R: A interface function to use nnet() function within GAMLSS
nn
R Documentation
A interface function to use nnet() function within GAMLSS
Description
The nn() function is a additive function to be used for GAMLSS models.
It is an interface for the nnet() function of package
nnet of Brian Ripley. The function nn() allows the user to use neural networks
within gamlss. The great advantage of course comes from the fact GAMLSS models provide a variety of distributions and diagnostics.
A formula containing the expolanatory variables i.e. ~x1+x2+x3.
control
control to pass the arguments for the nnet() function
...
for extra arguments
size
number of units in the hidden layer. Can be zero if there are skip-layer units
linout
switch for linear output units. Default is TRUE, identily link
entropy
switch for entropy (= maximum conditional likelihood) fitting. Default by least-squares.
softmax
switch for softmax (log-linear model) and maximum conditional likelihood fitting. linout, entropy, softmax and censored are mutually exclusive.
censored
A variant on softmax, in which non-zero targets mean possible classes. Thus for softmax a row of (0, 1, 1) means one example each of classes 2 and 3, but for censored it means one example whose class is only known to be 2 or 3.
skip
switch to add skip-layer connections from input to output
rang
Initial random weights on [-rang, rang]. Value about 0.5 unless the inputs are large, in which case it should be chosen so that rang * max(|x|) is about 1
decay
parameter for weight decay. Default 0.
maxit
parameter for weight decay. Default 0.
Hess
If true, the Hessian of the measure of fit at the best set of weights found is returned as component Hessian.
trace
switch for tracing optimization.

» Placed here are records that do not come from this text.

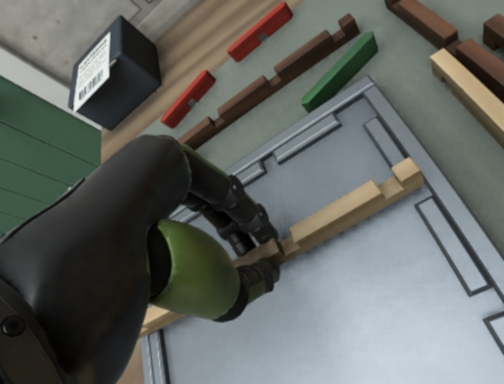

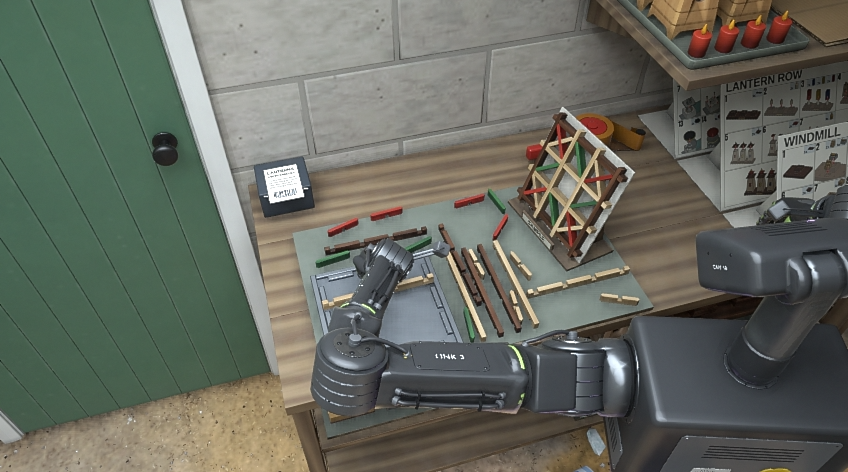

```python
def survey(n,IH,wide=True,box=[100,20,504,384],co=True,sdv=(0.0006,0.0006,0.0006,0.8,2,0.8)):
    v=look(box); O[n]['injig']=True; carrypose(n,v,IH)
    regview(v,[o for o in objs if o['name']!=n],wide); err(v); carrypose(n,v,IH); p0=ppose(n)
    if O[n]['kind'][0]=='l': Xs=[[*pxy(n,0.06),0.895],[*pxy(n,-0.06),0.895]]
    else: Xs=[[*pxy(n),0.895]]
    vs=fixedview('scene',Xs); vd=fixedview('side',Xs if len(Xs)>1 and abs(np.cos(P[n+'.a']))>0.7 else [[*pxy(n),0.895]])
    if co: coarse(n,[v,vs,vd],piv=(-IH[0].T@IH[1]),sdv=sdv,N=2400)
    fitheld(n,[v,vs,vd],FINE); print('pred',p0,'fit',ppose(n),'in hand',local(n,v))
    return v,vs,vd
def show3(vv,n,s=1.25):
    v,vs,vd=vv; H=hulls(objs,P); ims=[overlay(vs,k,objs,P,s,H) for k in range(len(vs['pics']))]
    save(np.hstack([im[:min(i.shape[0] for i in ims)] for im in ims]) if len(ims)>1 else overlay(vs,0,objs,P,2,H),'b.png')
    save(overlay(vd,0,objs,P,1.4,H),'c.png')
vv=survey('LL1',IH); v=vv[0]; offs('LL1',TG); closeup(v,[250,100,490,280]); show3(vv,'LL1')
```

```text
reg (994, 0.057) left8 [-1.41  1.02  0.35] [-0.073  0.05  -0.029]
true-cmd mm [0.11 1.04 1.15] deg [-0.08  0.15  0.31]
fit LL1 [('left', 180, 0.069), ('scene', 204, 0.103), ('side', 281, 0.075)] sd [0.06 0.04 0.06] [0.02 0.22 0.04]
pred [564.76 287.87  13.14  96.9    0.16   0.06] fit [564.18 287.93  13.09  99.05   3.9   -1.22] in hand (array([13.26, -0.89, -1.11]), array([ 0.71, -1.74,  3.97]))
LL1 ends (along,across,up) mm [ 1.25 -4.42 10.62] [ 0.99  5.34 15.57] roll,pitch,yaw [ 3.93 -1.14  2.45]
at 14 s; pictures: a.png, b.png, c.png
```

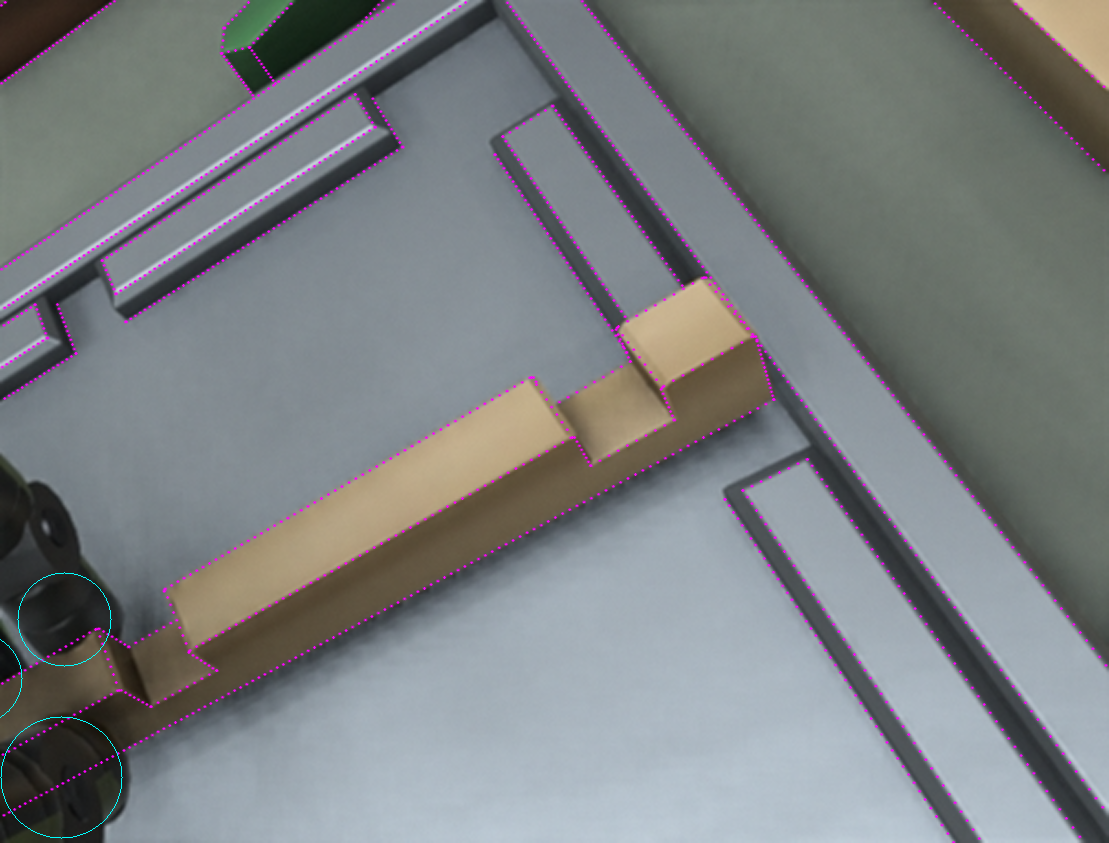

Default FALSE
MaxNWts
The maximum allowable number of weights. There is no intrinsic limit in the code, but increasing MaxNWts will probably allow fits that are very slow and time-consuming.
abstol
Stop if the fit criterion falls below abstol, indicating an essentially perfect fit.
reltol
Stop if the optimizer is unable to reduce the fit criterion by a factor of at least 1 - reltol.
Details
Note that, neural networks are over parameterized models and therefor notorious for multiple maximum.
There is no guarantee that two identical fits will produce identical results.
Value
Note that nn itself does no smoothing; it simply sets things up for the function gamlss() which in turn uses the function
additive.fit() for backfitting which in turn uses gamlss.nn()
Warning
You may have to fit the model several time to unsure that you obtain a reasonable minimum
Rigby, R. A. and Stasinopoulos D. M. (2005). Generalized additive models for location, scale and shape,(with discussion),
Appl. Statist., 54, part 3, pp 507-554.
Ripley, B. D. (1996) Pattern Recognition and Neural Networks. Cambridge.

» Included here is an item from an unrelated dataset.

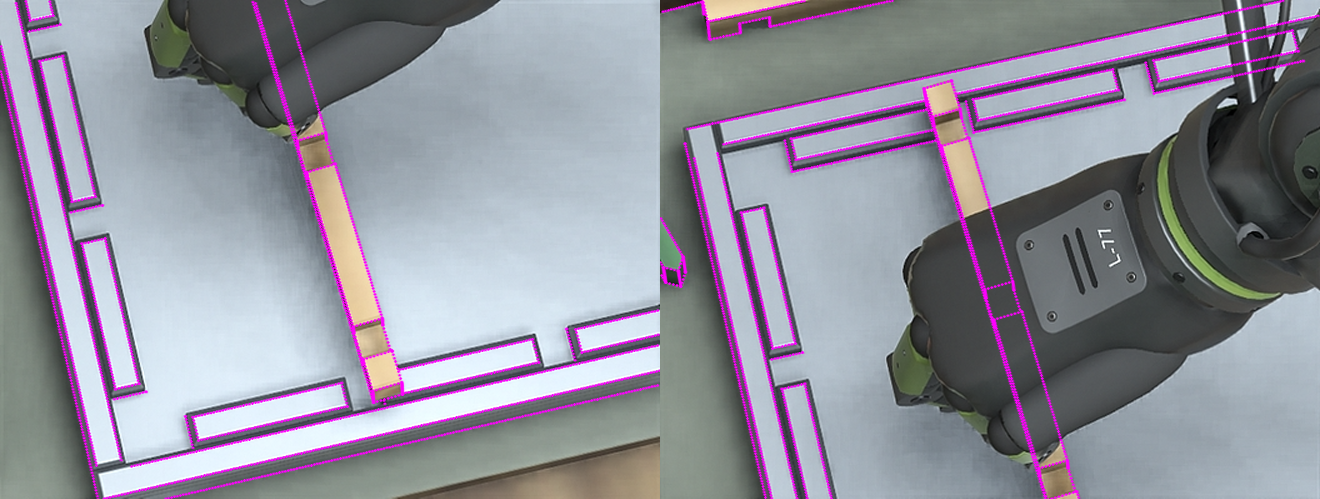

Stasinopoulos D. M., Rigby R.A. and Akantziliotou C. (2006) Instructions on how to use the GAMLSS package in R.
Accompanying documentation in the current GAMLSS help files, (see also http://www.gamlss.org/).
Stasinopoulos D. M. Rigby R.A. (2007) Generalized additive models for location scale and shape (GAMLSS) in R.
Journal of Statistical Software, Vol. 23, Issue 7, Dec 2007, http://www.jstatsoft.org/v23/i07.
Venables, W. N. and Ripley, B. D. (2002) Modern Applied Statistics with S. Fourth edition. Springer.